Trams, Auckland’s past

Reckons, Vote Avery

There are no two ways about it, Auckland was a public transport city.

People have always driven of course, but the way many people got around was on the electrified tram network that our forebears built and enjoyed from 1884 (beginning with horse drawn trams, and with electric trams introduced in 1902) right up until 1956.

Now you have to be pretty old to really remember the tram network, and I’m about 20 or 30 years too young to have seen it in operation, though I do remember some bits of line were still visible when I was a child in the 1970s and 1980s.

But many of us know that there used to be a lot of trams around, perhaps without being able to fully visiualise just how many, then a year or so ago designer Cornelius Blank decided to make a modern metro-style transit map of the network. I think it really drives things home using a design language that many of us find easier to relate to than the more old-fashioned network maps that were previously available.

It breaks my heart to look at that network and imagine how different Auckland would be today.

The lines were everywhere. You could take a tram to Parnell, or Meadowbank, or Ponsonby, or even much further afield to Avondale, Mt Albert, or Onehunga, and there are stories that the trams were so popular and convenient that you’d often be able to see the next tram coming when you were getting on the one already at your stop.
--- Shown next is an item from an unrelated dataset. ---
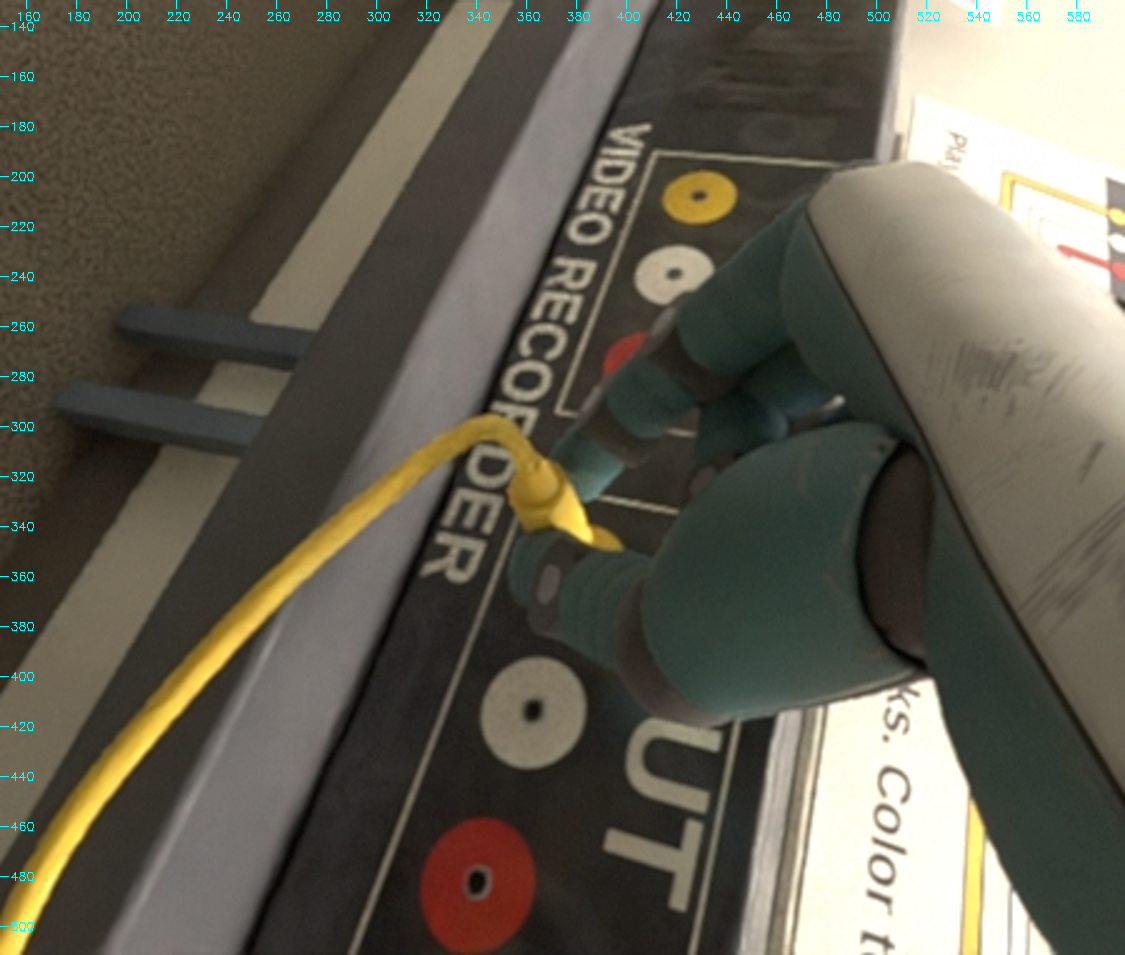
But then in the 1940s and 1950s in a move of vandalism on an epic scale the lines were all closed, then the rails were gradually ripped up or paved over.
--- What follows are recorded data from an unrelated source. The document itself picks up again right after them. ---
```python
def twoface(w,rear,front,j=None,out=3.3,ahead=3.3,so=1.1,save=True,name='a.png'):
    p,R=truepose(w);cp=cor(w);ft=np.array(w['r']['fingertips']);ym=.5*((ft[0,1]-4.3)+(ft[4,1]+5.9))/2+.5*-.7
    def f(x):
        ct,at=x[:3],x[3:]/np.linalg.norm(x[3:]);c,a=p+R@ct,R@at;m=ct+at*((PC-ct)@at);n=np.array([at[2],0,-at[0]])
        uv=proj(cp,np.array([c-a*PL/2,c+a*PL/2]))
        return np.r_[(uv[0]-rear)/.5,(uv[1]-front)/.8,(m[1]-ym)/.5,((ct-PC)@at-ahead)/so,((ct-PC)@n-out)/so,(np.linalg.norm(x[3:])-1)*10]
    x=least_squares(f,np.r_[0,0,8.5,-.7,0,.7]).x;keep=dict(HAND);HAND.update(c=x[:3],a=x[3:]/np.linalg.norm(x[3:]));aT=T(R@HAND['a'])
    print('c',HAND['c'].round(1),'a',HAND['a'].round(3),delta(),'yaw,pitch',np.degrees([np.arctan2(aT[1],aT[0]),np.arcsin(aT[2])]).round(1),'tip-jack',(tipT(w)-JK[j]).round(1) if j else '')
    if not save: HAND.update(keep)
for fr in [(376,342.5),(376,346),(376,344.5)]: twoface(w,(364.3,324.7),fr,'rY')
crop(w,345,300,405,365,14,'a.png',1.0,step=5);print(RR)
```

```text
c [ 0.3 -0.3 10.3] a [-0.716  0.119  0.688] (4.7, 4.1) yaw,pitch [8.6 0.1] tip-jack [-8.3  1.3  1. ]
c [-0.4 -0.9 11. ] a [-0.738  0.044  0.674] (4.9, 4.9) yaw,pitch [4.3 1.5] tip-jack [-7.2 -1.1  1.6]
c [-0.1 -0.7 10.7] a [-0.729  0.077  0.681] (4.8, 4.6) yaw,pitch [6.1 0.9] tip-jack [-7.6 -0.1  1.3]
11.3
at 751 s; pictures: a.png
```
Now, to be totally clear about this some of the tram lines were economic failures – there weren’t enough people for them to operate. The Devonport line in particular lived and died over just a couple of years – but it was a horse drawn line in 1880s Devonport, 70 years before the harbour bridge opened up the shore. But other lines, popular, successful lines, were also shuttered and destroyed, with the now nameless bureaucrats claiming that we’d have a more modern transport network if we adopted diesel buses rather than continuing with the clean electric trams.

We now know with the certainty of hindsight what I’m sure many knew back then: this was a preposterous notion and a failure on an historic level.

But it’s a failure that we can start to correct if we wish it. It will take time, but we can do it.

I wish it.

 

Metro-style Auckland Historical Tram network map created by Cornelius Blank, used with permission.